In our case, we have something nice : every subset of $\Omega$ can be "measured" since $\Omega$ is a finite set (it has $6^3 = 216$ elements) hence the obvious candidate, namely the cardinality of a set can serve as its measure(note : this choice is not unique! You can come up with many such $\mathcal F$).
Therefore, $\mathcal F = \mathcal P(\Omega)$, where $\mathcal P(S)$ for a given set $S$ is the power set of $S$, or the set of all subsets of $S$. This is logical since this contains every subset of $\Omega$, and is obviously a $\sigma$-algebra.
Now, $P(A)$, for $A \subset \mathcal F$(equivalently, $A$ any subset of $\Omega$) is, for the reasons I mentioned above, simply the ratio between its cardinality, and the cardinality of $\Omega$. Therefore, $P(A) = \frac{|A|}{216}$. That is exactly what you wrote, except well, division by sets isn't quite defined.
So there you have it, an answer, along with what you've done right and wrong.
NOTE : $\mathcal P$ for the power set, and $P$ for the probability of a set is my notation here.

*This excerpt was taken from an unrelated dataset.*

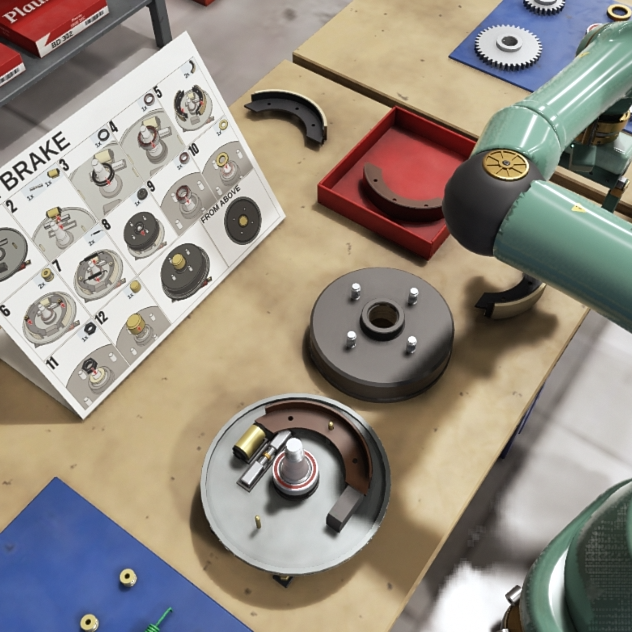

I still think the letter $P$ is used for both, but it's causing confusion here, hence the change.
Best Answer
With the sample space $\Omega=\left\{1,2,3,4,5,6\right\}^2=\left\{\left(1,1\right),\left(1,2\right),\dotsc,\left(6,5\right),\left(6,6\right)\right\}$, we can easily find what is being asked.
The range of a Random Variable is the set of values it can assume, so:
$\mathrm{Range}\left(X\right)=\left\{2,3,\dotsc,11,12\right\}$ as these are the possible sums of the sides of a fair die rolled twice.
$\mathrm{Range}\left(Y\right)=\left\{1,\dotsc,6\right\}$ as whatever is rolled, any of these values could be the maximum.
$\mathrm{Range}\left(Z\right)=\left\{0,1,\dotsc,5\right\}$ as these are the possible differences between the values of the two rolls, note that we have $0$ when $d_1=d_2$ and 6 isn't possible as the largest difference will occur when we get $\left(6,1\right)$ or $\left(1,6\right)$.
$\mathrm{Range}\left(W\right)$ is a little more difficult as we need to calculate $W\left(\omega\right)$, $\forall\omega\in\Omega$. When done, we find that $\mathrm{Range}\left(W\right)=\left\{0,3,5,7,8,9,11,12,15,16,20,21,24,27,32,35\right\}$
A partition of a random variable is the set of points $\omega\in\Omega$ that give rise to each possible value that the random variable can take.
The partitions $A_X$ and $A_Z$ can now be found \begin{align*} A_{X_1=2} &= \left\{\left(1,1\right)\right\} \\ A_{X_2=3} &= \left\{\left(1,2\right),\left(2,1\right)\right\} \\ A_{X_2=4} &= \left\{\left(1,3\right),\left(2,2\right),\left(3,1\right)\right\} \\ &\vdots \\ A_{X_{10}=11} &= \left\{\left(5,6\right),\left(6,5\right)\right\} \\ A_{X_{11}=12} &= \left\{\left(6,6\right)\right\} \\ \end{align*} and \begin{align*} A_{Z_1=0} &= \left\{\left(1,1\right),\left(2,2\right),\dotsc,\left(5,5\right),\left(6,6\right)\right\} \\ A_{Z_2=1} &= \left\{\left(1,2\right),\left(2,3\right),\dotsc,\left(3,2\right),\left(2,1\right)\right\} \\ &\vdots \\ A_{Z_6=5} &= \left\{\left(1,6\right),\left(6,1\right)\right\} \\ \end{align*}
In response to the comment about why the value $5\times12\not\in\mathrm{Range}\left(W\right)$, we see that $W\left(\omega\right)=X\left(\omega\right)\times Z\left(\omega\right)$, so therefore it isn't possible to obtain $60=12\times5$ because the only value $\omega\in\Omega$ such that $X\left(\omega\right)=12$ is $\omega=\left(6,6\right)$ but clearly $Z\left(\omega\right)=0$ if $\omega=\left(6,6\right)$. Similarly for $Z\left(\omega\right)=5$, we need $\omega=\left(1,6\right)$ or $\omega=\left(6,1\right)$ and then clearly $X\left(\omega\right)=7$ for both of these $\omega$.
In order to compute $\mathrm{Range}\left(W\right)$, it is necessary to check the value of $W\left(\omega\right)=X\left(\omega\right)\times Z\left(\omega\right)$ for all $\omega\in\Omega$ where $\Omega$ is defined as above.